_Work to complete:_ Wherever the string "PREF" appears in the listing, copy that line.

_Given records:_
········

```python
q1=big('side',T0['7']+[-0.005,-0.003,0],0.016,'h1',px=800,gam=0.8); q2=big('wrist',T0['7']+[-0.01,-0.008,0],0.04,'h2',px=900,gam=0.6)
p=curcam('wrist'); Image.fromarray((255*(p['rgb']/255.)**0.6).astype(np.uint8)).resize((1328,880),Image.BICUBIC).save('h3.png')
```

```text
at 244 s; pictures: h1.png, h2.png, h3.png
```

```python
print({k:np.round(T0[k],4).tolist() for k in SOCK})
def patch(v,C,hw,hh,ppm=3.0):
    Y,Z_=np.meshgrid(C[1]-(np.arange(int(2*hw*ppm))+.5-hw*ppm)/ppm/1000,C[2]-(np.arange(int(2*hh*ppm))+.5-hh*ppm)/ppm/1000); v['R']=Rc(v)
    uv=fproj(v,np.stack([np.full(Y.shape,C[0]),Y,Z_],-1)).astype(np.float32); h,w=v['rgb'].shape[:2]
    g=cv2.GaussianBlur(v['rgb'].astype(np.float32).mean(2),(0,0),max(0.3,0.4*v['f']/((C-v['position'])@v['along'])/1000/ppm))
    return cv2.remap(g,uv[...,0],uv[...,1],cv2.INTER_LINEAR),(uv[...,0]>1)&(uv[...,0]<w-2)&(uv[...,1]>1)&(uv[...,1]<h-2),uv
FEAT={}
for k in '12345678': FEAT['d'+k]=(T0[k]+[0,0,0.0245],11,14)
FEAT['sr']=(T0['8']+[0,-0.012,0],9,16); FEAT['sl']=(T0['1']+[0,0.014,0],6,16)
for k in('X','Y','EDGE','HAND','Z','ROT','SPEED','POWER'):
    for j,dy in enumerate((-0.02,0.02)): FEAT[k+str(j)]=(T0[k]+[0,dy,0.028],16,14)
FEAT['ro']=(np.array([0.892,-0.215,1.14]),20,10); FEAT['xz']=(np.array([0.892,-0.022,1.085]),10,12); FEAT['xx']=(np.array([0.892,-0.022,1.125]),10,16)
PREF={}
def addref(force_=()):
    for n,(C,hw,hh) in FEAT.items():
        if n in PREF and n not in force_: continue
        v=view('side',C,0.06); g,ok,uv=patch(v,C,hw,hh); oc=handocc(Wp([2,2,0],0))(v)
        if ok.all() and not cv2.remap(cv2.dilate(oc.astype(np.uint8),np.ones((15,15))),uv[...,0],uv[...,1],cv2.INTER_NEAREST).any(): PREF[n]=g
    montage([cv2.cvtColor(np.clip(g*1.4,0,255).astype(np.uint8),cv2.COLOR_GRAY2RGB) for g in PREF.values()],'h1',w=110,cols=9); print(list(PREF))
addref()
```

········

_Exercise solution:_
PREF={}
        if n in PREF and n not in force_: continue
        if ok.all() and not cv2.remap(cv2.dilate(oc.astype(np.uint8),np.ones((15,15))),uv[...,0],uv[...,1],cv2.INTER_NEAREST).any(): PREF[n]=g
    montage([cv2.cvtColor(np.clip(g*1.4,0,255).astype(np.uint8),cv2.COLOR_GRAY2RGB) for g in PREF.values()],'h1',w=110,cols=9); print(list(PREF))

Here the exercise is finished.